The question is in the given picture :
And the answer is C as shown in the answer sheet below:
But this answer is so strange for me as I know that a set is closed if and only if it contains all its limit points and so the choice (A) is true also.
Could anyone explain this for me please? I want why should I exclude every choice other than (C).
On
Let's think of a tangible example.
Let $B = (0,1)$, and $b = 1$.
A. Is $B$ closed? Evidently not.
B. Is $B$ not open? In this case no. I could have written that $B' = [0,1)$ though, which is not open.

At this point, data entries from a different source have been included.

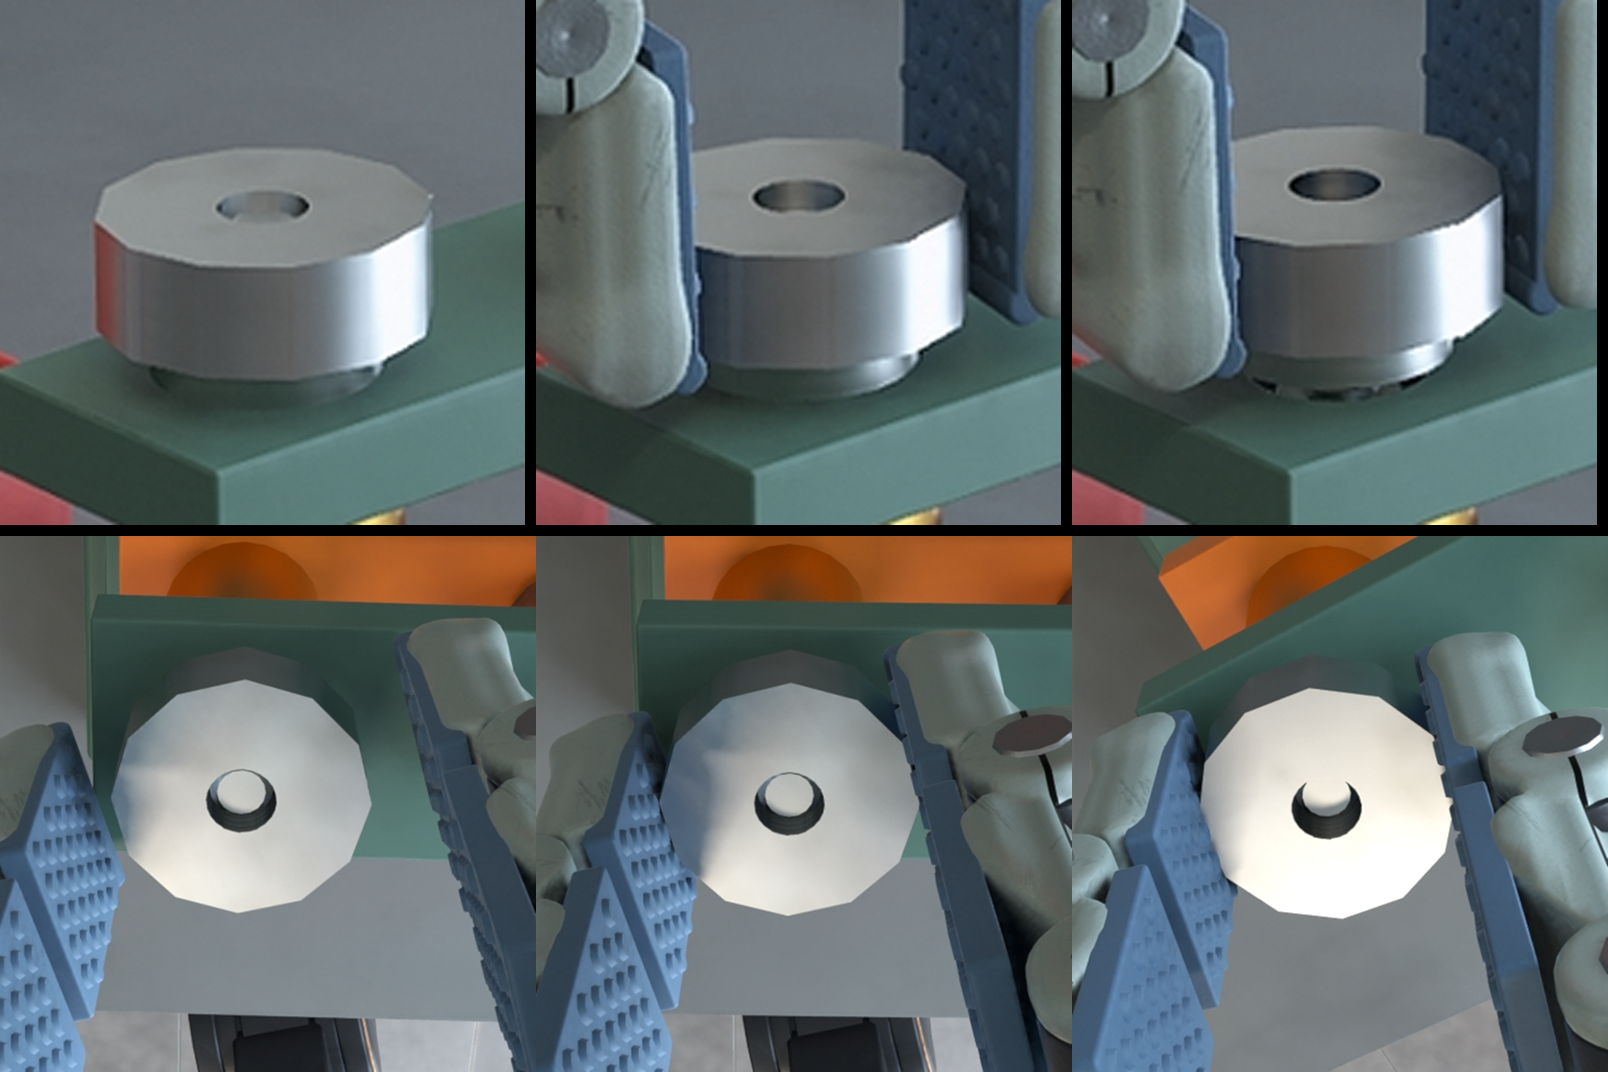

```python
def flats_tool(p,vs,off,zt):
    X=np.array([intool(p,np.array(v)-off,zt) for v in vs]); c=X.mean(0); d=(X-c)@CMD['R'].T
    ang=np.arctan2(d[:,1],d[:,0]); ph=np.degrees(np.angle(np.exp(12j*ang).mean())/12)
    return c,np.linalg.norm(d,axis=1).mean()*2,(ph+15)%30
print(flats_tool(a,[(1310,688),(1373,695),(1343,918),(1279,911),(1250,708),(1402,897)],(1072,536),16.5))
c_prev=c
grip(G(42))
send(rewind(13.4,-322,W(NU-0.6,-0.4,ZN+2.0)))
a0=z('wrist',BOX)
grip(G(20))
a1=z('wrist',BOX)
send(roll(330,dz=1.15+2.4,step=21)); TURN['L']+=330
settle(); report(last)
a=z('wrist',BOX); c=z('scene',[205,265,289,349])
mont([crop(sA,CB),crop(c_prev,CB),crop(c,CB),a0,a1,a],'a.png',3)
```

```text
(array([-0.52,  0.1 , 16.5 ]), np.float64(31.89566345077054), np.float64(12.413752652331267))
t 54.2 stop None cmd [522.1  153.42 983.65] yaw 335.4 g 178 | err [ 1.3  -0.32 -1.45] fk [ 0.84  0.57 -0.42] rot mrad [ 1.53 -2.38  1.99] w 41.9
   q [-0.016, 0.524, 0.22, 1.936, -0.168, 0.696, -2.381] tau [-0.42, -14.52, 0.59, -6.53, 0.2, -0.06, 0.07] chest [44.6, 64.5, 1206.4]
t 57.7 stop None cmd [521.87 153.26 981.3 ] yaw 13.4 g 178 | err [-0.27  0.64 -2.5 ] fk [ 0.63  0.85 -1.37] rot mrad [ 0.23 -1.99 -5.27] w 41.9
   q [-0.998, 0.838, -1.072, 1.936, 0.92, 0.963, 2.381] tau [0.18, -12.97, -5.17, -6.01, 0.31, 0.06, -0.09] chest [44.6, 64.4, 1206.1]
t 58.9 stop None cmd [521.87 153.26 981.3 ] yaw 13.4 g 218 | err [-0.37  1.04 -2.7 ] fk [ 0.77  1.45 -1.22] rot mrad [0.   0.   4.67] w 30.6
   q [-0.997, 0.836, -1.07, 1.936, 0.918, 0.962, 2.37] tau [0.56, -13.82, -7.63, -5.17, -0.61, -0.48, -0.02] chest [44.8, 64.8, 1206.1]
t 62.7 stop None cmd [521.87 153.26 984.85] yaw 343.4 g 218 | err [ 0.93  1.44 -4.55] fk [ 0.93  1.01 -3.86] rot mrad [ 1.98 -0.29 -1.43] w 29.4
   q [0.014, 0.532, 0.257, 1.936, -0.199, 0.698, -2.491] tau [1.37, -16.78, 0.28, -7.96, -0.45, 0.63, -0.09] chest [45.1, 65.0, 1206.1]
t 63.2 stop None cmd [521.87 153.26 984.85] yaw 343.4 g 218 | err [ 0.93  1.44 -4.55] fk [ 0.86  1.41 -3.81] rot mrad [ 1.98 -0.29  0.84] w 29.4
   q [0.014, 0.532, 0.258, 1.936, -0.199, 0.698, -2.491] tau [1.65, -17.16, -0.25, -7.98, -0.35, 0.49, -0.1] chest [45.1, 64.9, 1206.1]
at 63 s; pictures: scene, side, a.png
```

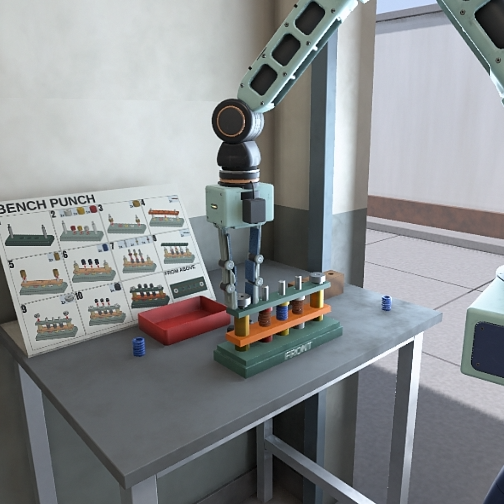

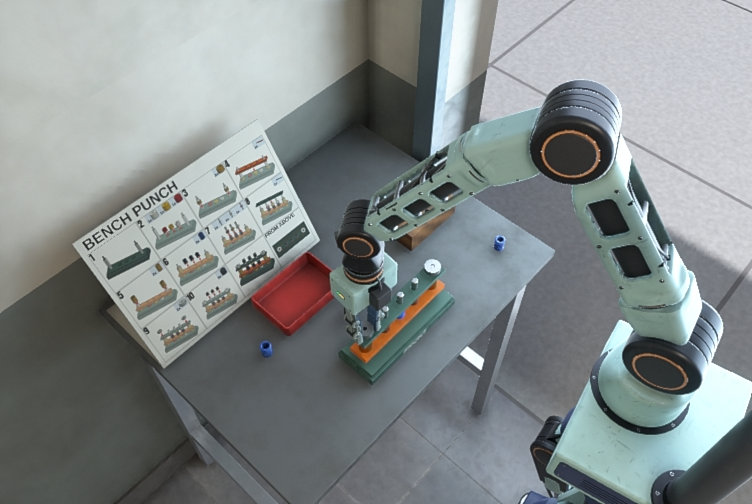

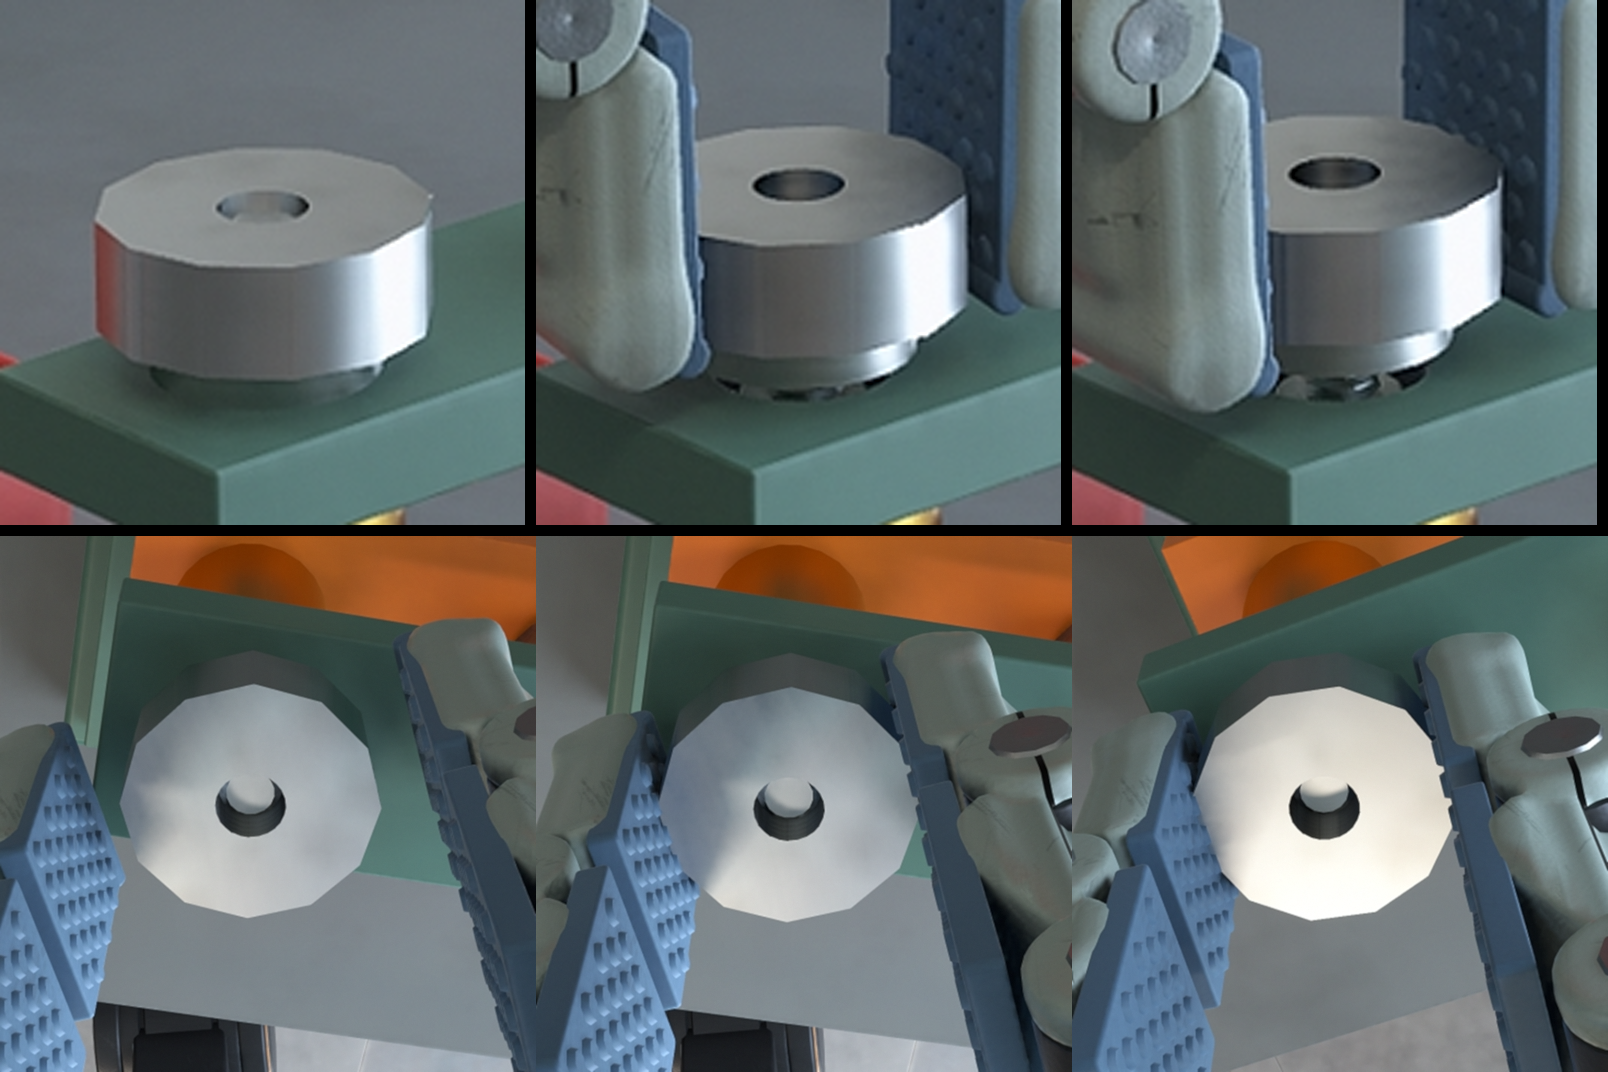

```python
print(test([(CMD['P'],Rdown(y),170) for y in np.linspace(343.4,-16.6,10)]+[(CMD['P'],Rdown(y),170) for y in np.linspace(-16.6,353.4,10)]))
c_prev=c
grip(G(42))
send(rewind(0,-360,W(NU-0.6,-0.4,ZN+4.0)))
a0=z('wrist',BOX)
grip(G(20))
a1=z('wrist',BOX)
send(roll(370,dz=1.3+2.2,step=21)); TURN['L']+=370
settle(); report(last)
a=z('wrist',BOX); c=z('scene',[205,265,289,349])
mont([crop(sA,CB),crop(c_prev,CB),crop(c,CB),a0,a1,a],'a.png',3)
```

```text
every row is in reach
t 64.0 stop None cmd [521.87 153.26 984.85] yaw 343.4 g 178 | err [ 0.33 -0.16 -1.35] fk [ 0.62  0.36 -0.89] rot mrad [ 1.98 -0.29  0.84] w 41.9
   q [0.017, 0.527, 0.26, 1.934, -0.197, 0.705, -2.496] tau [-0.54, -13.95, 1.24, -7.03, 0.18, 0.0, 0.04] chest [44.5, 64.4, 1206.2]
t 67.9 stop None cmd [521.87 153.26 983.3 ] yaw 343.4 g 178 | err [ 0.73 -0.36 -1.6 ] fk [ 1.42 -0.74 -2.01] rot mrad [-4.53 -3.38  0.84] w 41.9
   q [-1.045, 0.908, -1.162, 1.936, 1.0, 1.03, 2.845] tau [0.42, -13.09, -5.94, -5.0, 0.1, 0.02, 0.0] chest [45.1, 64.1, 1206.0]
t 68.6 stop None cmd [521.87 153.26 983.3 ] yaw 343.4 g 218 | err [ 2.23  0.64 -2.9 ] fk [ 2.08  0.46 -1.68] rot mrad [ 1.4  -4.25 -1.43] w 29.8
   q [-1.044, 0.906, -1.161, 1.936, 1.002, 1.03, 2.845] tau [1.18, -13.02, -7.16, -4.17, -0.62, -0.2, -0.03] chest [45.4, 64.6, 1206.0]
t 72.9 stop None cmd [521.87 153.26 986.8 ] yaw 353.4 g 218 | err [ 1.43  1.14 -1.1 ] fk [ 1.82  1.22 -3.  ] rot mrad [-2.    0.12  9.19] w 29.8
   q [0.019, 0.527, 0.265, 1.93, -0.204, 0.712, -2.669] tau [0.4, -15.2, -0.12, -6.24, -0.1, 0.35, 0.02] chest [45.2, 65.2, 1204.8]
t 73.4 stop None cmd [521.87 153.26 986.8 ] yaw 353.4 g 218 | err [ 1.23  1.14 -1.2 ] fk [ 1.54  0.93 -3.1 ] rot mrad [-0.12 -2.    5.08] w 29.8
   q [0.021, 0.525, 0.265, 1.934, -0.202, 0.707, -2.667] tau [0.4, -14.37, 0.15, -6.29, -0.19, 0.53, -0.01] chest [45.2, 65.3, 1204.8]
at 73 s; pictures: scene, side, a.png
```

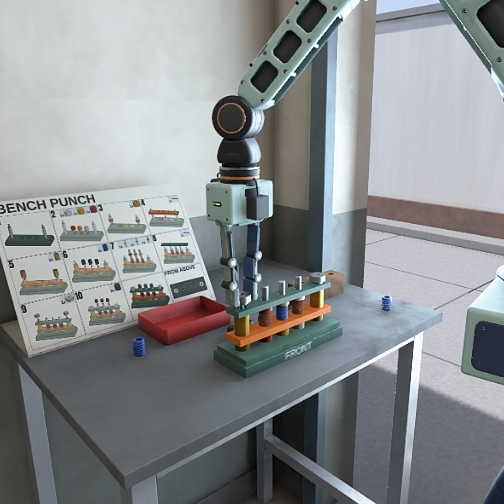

Either case, this doesn't have to be true.
C. Is $b$ a limit point of $B$? It has to be, otherwise it wouldn't be the least upper bound.
D. This isn't true - for our example, consider $b_n = 1-\frac{1}{n}$. This is in $B$, and converges to $b$.
E. This isn't true. We'd want an interval of the form $(1,2)$ or something like that, but $b$ isn't in this. If we try $(x,2)$ for $x<1$, $b$ will be in this, but it will always share another element of $B$.
For questions like (multiple choice), thinking of tangible examples can help a ton.
The question states that $b$ is not in $B$. Since $b$ is a limit point of $B$, $B$ does not contain all its limits points. So $B$ is not closed.
EDIT:
If there is an open interval $(b-\epsilon,b+\epsilon)$ with no element of $B$, then $b-\epsilon$ is an upper bound for $B$, which is a contradiction. So every open interval around $b$ intersects $B$, that is, $b$ is a limit point of $B$. This proves that C is true.
$B$ is not closed, because $b$ is a limit point of $B$ but $b\notin B$. So A is false.
Under the hypotesis of the question, $B$ may or may not be open. For example, $(b-1,b)$ is open, $b$ is its least upper bound and $b\notin (b-1,b)$. So, although we can not say that B is false, we can not either say that it is true. So B is not the correct answer.
D is false. We can define $b_n$ to be in the intersection $(b-\frac1n,b)\cap B$ to build a sequence in $B$ that converges to $b$.
E is also false, as we have already seen.